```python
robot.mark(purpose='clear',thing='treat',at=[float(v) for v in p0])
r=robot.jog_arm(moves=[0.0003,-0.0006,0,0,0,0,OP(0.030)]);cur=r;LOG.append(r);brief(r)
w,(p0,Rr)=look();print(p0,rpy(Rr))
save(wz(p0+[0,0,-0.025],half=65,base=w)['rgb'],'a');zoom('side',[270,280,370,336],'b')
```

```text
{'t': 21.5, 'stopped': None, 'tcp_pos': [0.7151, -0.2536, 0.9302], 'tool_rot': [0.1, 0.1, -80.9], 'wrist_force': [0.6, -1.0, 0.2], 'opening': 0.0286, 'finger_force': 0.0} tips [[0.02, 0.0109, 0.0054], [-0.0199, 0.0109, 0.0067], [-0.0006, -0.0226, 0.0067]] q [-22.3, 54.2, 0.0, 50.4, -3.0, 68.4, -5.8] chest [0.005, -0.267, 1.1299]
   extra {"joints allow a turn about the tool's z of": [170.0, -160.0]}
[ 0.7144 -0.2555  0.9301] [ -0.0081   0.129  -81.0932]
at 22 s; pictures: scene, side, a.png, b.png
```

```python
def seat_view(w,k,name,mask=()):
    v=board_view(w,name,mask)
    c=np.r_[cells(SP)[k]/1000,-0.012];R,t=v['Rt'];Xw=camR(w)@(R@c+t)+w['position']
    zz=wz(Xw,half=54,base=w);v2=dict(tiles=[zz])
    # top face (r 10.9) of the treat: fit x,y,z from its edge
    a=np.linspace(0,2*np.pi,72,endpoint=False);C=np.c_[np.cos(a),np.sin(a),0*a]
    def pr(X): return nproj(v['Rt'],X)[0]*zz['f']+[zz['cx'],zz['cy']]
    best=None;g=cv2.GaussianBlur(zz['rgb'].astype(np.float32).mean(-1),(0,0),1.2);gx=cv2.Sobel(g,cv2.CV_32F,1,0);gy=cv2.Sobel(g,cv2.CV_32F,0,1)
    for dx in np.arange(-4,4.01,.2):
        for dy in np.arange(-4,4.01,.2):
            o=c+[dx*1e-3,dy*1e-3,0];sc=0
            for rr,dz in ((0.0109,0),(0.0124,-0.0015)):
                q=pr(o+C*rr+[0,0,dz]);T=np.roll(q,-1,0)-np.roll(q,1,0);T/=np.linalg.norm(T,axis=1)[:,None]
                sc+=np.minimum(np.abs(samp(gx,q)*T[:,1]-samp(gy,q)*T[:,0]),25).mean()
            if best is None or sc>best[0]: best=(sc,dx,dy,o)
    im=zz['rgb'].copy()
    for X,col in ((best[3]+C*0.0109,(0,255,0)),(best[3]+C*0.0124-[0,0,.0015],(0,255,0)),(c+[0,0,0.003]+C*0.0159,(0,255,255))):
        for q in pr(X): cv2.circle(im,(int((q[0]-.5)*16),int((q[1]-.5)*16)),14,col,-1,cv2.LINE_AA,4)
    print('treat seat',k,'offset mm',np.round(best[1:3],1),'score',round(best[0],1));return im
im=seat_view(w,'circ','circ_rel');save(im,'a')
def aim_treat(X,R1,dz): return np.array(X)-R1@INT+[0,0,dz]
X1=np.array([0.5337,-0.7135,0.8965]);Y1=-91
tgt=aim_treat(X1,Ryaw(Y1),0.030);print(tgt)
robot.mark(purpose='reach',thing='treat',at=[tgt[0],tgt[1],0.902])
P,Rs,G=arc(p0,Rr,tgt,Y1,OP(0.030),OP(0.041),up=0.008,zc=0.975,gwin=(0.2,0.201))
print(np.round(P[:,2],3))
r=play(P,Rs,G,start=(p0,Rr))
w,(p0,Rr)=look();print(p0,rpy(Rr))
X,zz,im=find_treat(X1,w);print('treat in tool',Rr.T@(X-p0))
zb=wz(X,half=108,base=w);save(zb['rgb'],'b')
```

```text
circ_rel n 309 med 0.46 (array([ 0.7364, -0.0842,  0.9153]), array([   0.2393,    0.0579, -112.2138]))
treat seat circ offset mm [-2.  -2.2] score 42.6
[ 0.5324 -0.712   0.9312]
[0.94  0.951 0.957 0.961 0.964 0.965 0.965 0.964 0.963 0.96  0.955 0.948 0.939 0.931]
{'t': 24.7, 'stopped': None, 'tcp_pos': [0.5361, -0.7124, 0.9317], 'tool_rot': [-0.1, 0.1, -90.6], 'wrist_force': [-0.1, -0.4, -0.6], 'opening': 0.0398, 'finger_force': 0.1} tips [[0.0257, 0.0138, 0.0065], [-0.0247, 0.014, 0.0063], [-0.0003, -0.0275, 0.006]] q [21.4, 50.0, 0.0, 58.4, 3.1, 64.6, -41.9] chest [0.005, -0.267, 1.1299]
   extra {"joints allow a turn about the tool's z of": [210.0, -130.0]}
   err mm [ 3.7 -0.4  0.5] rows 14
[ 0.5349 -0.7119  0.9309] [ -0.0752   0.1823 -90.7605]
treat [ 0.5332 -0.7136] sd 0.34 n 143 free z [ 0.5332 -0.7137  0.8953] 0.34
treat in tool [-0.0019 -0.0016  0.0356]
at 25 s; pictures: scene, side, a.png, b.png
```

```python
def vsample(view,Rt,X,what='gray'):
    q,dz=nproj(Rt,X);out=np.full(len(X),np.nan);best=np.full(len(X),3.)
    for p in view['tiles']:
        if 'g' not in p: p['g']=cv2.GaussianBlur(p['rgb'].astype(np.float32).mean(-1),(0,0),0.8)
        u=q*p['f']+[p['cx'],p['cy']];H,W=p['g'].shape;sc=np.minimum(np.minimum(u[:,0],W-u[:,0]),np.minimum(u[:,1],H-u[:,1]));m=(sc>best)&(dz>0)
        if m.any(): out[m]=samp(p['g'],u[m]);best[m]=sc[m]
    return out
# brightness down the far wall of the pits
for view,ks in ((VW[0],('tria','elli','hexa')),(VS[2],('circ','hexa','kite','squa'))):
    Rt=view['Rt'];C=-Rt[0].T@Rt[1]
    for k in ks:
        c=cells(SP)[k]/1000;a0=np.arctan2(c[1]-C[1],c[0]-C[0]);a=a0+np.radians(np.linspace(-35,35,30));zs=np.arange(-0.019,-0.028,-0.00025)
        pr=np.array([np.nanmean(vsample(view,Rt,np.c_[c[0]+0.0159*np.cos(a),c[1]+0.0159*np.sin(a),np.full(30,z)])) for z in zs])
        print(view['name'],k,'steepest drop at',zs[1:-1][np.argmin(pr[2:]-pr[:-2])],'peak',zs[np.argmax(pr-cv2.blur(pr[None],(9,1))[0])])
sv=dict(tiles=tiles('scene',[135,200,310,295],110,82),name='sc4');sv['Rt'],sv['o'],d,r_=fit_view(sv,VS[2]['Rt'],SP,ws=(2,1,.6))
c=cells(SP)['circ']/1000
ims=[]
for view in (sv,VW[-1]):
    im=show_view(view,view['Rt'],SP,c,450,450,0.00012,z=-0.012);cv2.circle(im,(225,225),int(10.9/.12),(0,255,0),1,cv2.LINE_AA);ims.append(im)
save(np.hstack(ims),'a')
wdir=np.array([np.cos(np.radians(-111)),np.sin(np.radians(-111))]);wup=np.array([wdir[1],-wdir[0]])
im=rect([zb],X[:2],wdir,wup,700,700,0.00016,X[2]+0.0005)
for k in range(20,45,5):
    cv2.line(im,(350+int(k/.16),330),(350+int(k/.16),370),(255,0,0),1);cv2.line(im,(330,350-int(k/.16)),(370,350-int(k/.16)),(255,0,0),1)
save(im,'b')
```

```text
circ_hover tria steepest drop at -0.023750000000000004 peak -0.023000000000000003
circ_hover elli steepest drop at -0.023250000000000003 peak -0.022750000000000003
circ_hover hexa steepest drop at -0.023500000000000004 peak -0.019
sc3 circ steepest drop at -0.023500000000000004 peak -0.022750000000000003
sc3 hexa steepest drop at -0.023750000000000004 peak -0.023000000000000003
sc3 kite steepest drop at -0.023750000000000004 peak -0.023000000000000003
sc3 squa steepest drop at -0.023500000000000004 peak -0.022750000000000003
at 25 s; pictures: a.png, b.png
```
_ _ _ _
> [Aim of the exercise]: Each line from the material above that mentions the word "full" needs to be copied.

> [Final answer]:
    q,dz=nproj(Rt,X);out=np.full(len(X),np.nan);best=np.full(len(X),3.)
        pr=np.array([np.nanmean(vsample(view,Rt,np.c_[c[0]+0.0159*np.cos(a),c[1]+0.0159*np.sin(a),np.full(30,z)])) for z in zs])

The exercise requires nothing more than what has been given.